“Aiutateci a salvare vite umane”: è questo il senso più profondo delle parole che l’Alto rappresentante per la politica estera e di sicurezza europea, Federica Mogherini, ha rivolto al Consiglio di sicurezza dell’ONU per richiedere l’autorizzazione ad intervenire nelle acque libiche per contrastare le organizzazioni criminali che speculano sulla speranza di milioni di persone di abbandonare scenari di guerra e di povertà, a rischio anche della loro vita. E, citando Papa Bergoglio, ha aggiunto: ”Aiutateci a non farci vergognare”.
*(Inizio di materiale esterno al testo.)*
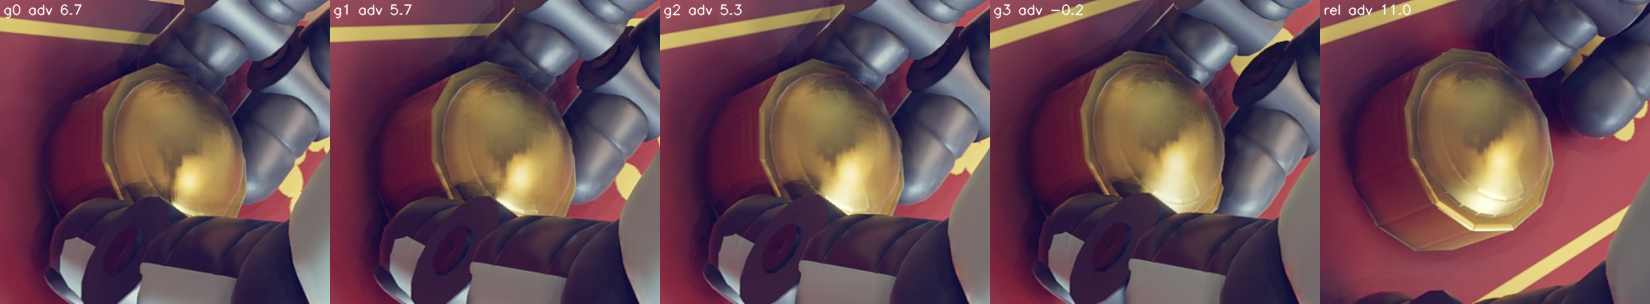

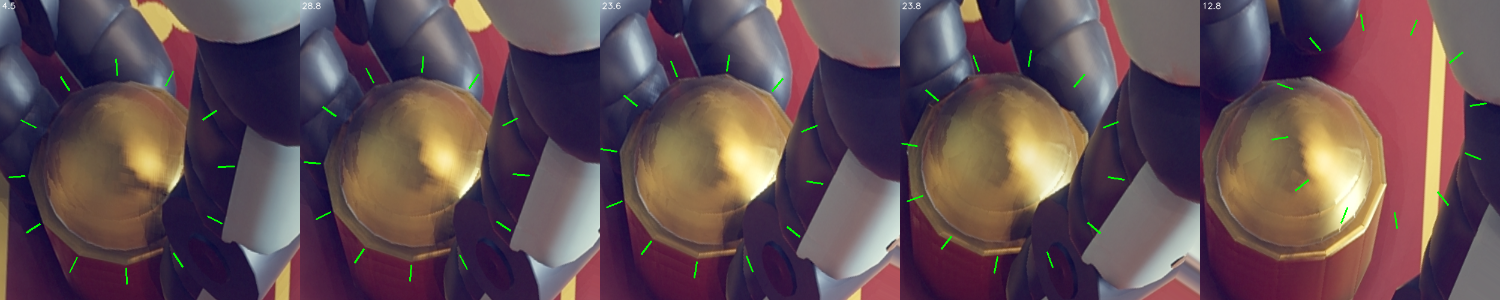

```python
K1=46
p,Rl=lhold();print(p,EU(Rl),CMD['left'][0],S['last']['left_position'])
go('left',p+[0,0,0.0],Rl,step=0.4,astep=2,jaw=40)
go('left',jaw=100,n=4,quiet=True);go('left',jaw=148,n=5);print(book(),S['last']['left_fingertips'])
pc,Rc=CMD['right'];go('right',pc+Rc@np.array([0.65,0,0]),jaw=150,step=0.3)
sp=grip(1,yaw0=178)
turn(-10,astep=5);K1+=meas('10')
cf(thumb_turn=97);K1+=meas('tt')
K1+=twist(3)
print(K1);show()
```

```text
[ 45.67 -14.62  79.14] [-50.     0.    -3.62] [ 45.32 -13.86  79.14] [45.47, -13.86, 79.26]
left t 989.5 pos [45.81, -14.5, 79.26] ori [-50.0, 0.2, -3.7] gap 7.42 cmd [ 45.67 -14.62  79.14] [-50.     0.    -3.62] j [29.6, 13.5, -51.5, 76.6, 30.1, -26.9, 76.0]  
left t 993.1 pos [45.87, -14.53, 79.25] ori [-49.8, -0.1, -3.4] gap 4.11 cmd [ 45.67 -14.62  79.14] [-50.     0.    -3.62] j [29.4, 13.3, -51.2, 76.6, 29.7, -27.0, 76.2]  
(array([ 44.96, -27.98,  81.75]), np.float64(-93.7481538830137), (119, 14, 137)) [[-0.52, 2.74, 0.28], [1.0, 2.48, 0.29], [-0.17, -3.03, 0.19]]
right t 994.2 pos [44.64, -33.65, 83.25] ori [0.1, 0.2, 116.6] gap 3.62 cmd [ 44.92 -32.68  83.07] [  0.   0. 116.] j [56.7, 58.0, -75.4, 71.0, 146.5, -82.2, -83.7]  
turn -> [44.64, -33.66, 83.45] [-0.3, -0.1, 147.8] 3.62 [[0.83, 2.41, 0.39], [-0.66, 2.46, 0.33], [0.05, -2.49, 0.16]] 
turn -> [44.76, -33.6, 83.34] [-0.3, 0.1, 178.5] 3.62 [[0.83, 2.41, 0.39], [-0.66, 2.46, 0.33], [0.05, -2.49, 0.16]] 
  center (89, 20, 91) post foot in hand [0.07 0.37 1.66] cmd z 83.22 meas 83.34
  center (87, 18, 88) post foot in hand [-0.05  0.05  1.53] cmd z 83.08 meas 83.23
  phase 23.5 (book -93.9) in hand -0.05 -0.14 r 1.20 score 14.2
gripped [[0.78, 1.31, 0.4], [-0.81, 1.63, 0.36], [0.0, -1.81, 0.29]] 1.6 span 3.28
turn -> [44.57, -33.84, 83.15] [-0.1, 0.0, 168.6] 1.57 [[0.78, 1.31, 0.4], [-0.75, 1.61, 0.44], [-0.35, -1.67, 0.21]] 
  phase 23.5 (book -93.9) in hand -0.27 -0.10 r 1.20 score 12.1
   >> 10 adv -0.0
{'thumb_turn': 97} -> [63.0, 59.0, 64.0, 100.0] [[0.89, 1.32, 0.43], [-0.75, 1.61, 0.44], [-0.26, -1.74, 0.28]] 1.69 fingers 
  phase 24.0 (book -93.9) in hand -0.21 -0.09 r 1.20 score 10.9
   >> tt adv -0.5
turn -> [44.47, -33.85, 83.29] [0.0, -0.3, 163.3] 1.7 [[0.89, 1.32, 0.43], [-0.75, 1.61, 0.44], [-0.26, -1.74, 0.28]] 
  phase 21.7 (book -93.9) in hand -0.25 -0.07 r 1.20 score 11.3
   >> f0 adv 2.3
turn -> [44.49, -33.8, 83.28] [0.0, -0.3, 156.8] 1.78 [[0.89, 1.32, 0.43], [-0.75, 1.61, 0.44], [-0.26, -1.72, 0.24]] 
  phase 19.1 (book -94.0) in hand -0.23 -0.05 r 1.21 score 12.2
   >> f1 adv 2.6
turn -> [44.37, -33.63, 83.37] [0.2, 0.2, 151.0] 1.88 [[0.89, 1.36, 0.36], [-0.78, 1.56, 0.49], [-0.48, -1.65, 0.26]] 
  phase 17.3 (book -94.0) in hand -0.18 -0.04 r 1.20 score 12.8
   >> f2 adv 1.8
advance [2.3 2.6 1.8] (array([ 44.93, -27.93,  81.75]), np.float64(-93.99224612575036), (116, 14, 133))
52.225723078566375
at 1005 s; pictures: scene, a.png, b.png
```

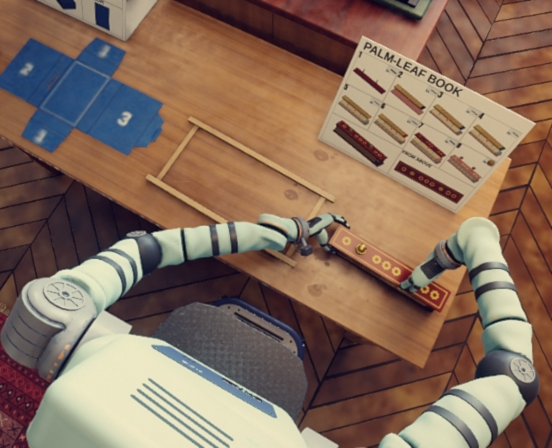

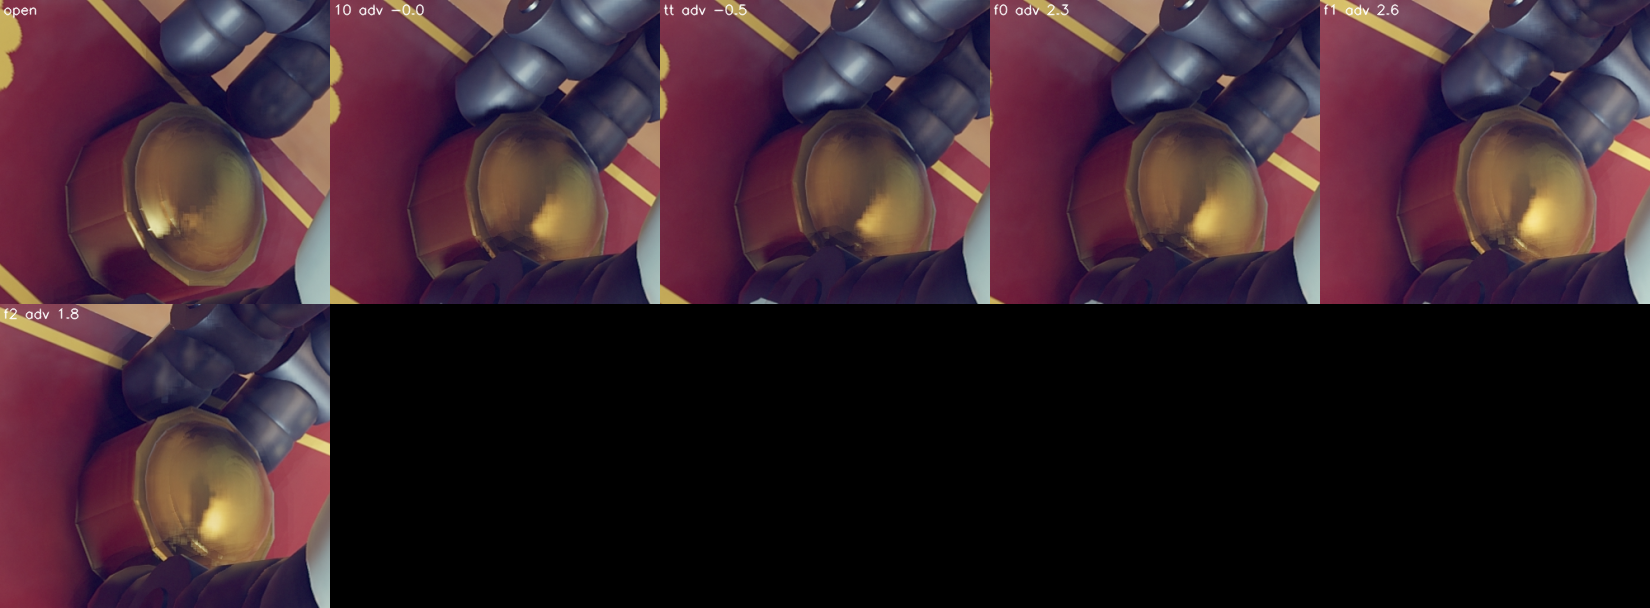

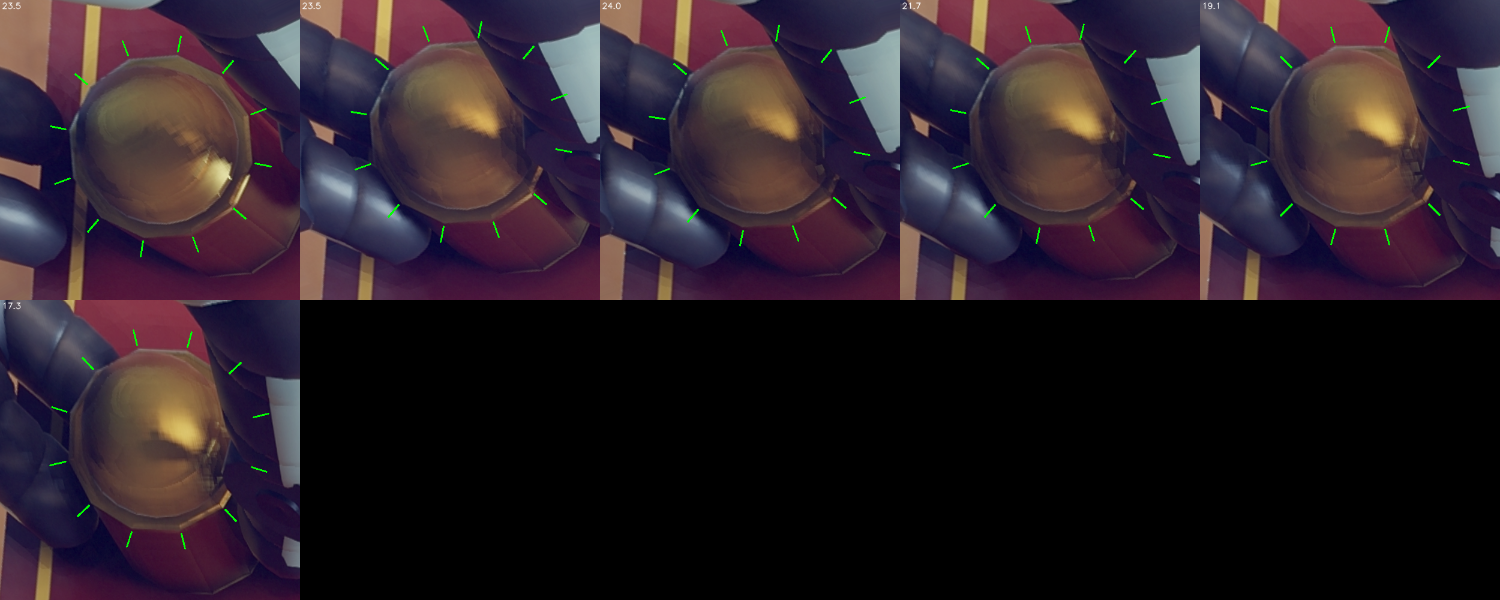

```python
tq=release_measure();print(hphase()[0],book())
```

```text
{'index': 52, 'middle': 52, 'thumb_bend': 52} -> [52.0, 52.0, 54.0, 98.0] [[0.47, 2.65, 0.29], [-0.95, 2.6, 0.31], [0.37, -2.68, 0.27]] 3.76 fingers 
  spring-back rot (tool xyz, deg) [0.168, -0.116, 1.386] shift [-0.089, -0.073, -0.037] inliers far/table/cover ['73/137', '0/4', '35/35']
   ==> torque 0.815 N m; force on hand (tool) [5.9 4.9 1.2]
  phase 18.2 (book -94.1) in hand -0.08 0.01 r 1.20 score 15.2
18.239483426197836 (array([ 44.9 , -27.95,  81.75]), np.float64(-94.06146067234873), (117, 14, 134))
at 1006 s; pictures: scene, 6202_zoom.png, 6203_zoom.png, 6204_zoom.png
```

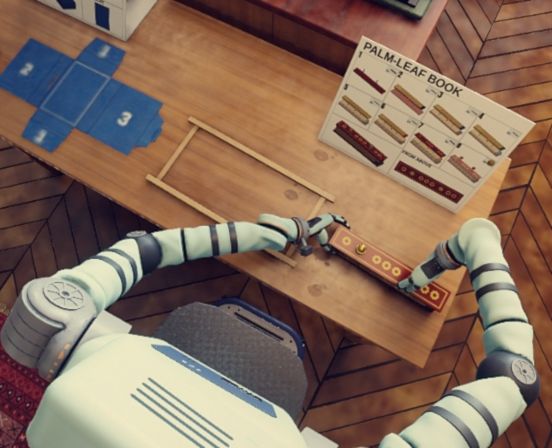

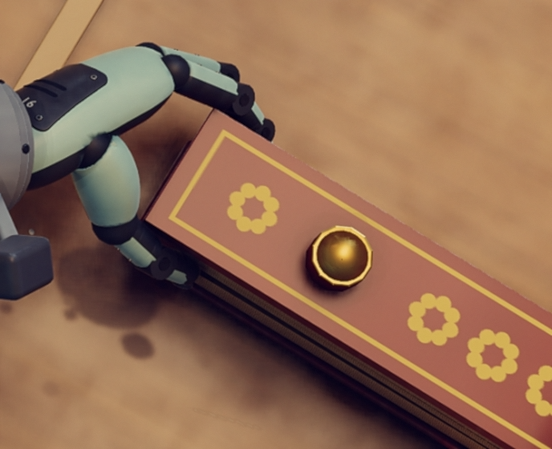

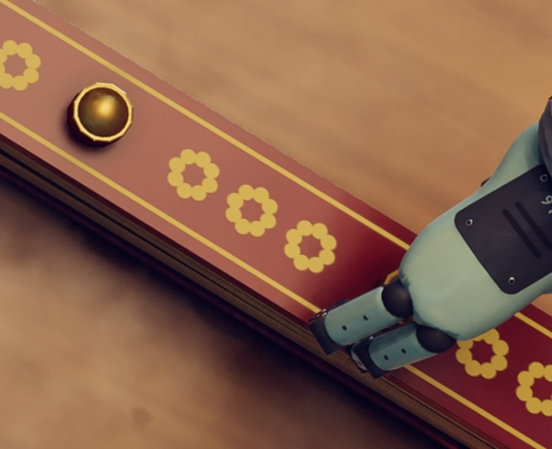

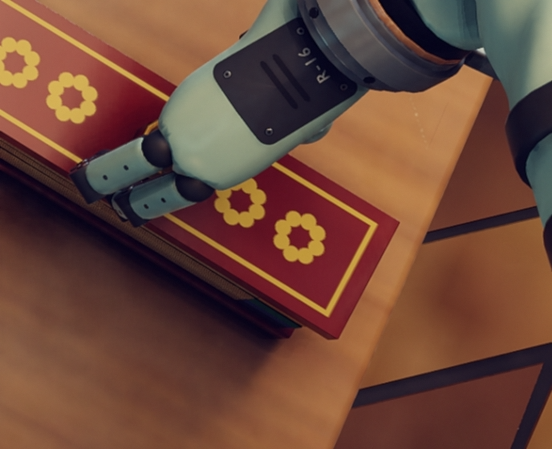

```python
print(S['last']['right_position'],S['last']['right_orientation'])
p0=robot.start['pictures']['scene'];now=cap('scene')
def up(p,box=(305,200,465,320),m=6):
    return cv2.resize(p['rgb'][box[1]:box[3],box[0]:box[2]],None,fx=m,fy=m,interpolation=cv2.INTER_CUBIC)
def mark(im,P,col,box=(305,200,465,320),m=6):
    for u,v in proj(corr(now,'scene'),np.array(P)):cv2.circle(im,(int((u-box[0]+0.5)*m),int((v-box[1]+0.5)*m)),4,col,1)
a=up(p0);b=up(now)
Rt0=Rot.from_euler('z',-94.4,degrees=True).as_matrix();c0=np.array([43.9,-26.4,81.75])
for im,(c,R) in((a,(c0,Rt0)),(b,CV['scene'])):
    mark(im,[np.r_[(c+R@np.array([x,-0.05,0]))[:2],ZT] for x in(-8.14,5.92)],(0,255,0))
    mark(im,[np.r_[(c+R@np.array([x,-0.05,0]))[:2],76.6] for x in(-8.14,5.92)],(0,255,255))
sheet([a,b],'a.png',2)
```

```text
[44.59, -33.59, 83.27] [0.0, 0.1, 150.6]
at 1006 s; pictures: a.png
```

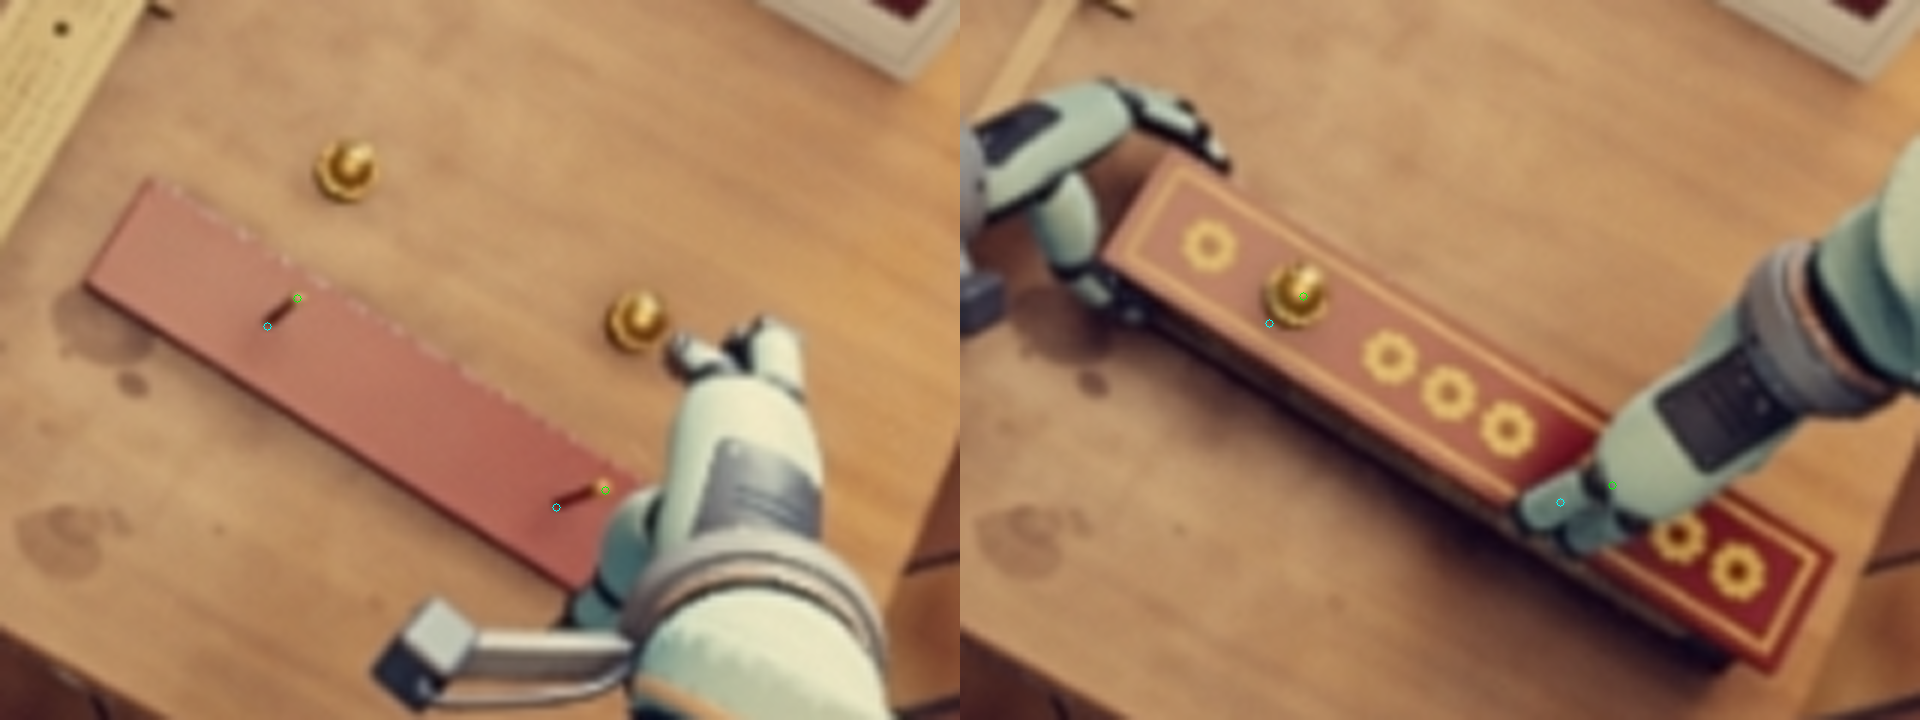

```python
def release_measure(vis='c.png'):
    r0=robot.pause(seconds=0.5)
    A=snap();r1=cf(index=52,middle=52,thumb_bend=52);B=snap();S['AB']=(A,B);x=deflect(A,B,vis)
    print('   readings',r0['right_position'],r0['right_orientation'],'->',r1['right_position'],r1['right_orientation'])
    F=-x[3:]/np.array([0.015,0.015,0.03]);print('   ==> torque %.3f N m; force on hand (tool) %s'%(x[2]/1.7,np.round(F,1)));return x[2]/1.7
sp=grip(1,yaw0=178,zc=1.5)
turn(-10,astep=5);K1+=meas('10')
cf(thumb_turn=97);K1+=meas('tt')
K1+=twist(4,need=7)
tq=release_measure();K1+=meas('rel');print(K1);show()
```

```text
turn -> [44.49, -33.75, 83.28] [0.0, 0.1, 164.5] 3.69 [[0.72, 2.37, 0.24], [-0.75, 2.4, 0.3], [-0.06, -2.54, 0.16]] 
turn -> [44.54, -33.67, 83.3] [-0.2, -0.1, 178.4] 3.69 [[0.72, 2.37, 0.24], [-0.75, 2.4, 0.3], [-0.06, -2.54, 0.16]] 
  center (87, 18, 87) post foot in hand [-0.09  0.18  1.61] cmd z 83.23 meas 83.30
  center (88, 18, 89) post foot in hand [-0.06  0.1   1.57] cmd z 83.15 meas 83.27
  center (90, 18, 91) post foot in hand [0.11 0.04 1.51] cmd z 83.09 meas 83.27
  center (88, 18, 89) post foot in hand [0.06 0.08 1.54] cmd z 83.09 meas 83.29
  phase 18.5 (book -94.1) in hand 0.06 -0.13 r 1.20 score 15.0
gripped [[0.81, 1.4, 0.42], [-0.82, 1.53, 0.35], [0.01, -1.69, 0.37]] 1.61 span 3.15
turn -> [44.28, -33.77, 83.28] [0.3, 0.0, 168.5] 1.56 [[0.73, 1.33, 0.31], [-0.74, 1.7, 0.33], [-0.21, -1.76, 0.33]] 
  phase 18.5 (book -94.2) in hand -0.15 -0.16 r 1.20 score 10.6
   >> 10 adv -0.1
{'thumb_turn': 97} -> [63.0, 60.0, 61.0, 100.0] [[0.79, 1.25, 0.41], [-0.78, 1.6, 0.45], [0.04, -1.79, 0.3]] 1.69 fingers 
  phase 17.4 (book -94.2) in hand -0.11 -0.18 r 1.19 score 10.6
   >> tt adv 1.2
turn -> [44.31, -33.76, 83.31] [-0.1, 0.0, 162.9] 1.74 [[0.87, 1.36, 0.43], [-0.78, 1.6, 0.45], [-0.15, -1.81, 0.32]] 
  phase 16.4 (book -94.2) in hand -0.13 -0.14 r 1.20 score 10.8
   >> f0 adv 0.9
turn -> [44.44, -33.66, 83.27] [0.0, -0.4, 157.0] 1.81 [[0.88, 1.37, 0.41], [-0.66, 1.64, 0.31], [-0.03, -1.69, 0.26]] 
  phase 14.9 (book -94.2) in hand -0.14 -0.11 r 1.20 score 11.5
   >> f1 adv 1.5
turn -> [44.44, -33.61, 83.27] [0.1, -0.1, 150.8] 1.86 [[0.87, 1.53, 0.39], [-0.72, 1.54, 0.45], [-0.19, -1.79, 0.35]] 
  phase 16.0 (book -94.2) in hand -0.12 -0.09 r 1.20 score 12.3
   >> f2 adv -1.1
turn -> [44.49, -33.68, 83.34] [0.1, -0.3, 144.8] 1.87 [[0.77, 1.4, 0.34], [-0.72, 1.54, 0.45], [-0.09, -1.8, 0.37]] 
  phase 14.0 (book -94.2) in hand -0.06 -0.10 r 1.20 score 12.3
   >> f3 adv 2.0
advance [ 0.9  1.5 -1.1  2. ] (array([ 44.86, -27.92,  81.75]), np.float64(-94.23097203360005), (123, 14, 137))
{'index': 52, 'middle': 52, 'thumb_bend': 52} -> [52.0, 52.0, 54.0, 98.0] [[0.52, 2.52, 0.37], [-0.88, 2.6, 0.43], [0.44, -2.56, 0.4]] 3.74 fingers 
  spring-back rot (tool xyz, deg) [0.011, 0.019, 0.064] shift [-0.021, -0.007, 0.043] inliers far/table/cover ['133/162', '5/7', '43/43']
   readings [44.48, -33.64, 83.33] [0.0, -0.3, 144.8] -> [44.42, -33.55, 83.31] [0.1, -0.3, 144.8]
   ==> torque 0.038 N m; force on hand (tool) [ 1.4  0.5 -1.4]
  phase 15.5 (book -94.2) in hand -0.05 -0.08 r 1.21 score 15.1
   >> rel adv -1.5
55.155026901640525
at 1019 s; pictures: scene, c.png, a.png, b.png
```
Abbiamo più volte detto come respingere i migranti che fuggono dalle guerre sia un atto contro i diritti umani e ignorare le disperate richieste di soccorso di gente in pericolo di vita sia un atteggiamento di cinismo incompatibile con il dovere di solidarietà e di tutela della vita delle persone. Atti tanto più gravi e ripugnanti se provenienti da Paesi con una forte tradizione emigratoria, come sono quelli europei che si affacciano sul Mediterraneo.
L’Italia finora è stata lasciata sola di fronte ad un compito immane, anzi è stata indotta da una cinica Europa a sostituire il Programma Mare Nostrum, che prevedeva anche il salvataggio in mare, con il Frontex, che privilegiava la difesa delle frontiere e la sicurezza. Con mente sgombra da inaccettabili propagandismi, va dato atto alle maggiori autorità istituzionali – Mattarella, Renzi, Alfano -, religiose – Papa Bergoglio e la Caritas -, europee – in primis Federica Mogherini – di essere riusciti a trasformare in breve l’orrore e lo sgomento delle tragedie in volontà di reazione e in costruzione di efficaci ipotesi di intervento.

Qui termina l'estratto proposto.